Android App Development
http://oit2.scps.nyu.edu/~meretzkm/INFO1-CE9416/
mark.meretzky@gmail.com

  1. iOS: my parallel course on Apple iOS in the language Swift.

Description for the 14-week course

An Android app is written on your Mac or PC, not on your phone or tablet. This 14-week course therefore begins with the installation on your laptop of Android Studio, the Integrated Development Environment (IDE) for Android. We then cover the basics of the two languages in which an Android app is written, Java and the Extended Markup Language (XML). We outline the lifecycle of an app: the Java objects that are created and destroyed when an app is launched, covered by another app and uncovered again, and has its orientation changed from portrait to landscape.

We show how an app can draw text and two-dimensional graphics, and position them on the screen with XML “layouts”. Our first examples do not move, but we soon proceed to animation. The more complicated animations require “multi-threading”, allowing the app to do two things at the same time. We also make the screen touch-sensitive by adding buttons, sliders, and other input controls, and by recognizing standard gestures such as swipes, taps, and pinches.

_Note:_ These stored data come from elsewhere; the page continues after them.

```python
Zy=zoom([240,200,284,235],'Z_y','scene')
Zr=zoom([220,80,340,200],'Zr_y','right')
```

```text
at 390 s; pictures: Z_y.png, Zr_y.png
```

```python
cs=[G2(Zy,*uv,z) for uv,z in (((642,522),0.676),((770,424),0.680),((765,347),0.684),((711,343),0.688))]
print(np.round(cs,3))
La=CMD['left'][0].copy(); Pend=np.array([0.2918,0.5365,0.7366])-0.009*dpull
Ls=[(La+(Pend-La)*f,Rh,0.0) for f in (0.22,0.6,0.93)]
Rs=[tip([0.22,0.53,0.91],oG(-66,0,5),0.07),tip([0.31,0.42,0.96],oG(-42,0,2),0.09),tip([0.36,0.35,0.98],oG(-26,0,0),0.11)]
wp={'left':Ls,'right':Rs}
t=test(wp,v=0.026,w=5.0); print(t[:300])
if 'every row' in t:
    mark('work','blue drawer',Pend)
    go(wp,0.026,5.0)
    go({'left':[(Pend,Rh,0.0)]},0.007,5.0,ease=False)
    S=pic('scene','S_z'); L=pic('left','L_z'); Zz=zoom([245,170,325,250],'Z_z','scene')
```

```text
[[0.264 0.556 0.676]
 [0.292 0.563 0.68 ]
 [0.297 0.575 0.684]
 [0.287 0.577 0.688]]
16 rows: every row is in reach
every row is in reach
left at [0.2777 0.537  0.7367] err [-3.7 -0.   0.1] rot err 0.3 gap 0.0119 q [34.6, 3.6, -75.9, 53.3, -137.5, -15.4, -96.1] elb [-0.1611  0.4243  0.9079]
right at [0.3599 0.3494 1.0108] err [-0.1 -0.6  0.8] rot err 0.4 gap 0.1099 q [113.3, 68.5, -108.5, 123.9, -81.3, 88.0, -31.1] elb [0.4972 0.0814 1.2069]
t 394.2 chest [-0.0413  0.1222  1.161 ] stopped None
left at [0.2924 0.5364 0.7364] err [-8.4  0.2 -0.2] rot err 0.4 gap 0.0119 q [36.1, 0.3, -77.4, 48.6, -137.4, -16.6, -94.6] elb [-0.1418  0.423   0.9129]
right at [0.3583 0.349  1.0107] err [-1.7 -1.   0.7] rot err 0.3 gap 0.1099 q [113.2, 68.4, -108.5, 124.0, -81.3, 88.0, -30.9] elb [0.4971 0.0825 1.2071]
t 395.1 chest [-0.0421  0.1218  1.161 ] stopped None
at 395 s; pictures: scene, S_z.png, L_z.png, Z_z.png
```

The middle part of the course deals with databases and other sources of data, hosted on the phone itself or in the cloud. To read and write a database, Android uses the SQLite version of the Structured Query Language (SQL). To display the records of the database on the screen, we connect together Java objects such as cursors, adapters, view binders, and adapter views. But we also insulate the database from these screen objects by packaging it as a “content provider”.

Building on the interactive machinery in the first part of the course, and the databases in the second, we present a variety of applications including Google Maps, the GPS, and the accelerometers. We download data in CSV and JSON formats from remote servers. We capture and playback audio and video, providing additional examples of multi-threading and communication between a background “service” object and a foreground “activity” object. We perform speech recognition by using an “intent” object to launch an activity object and get back a transcript of the words. Each of these topics reinforces the basic theme of the course: to make Java objects coöperate with each other and with the parts of the app written in XML.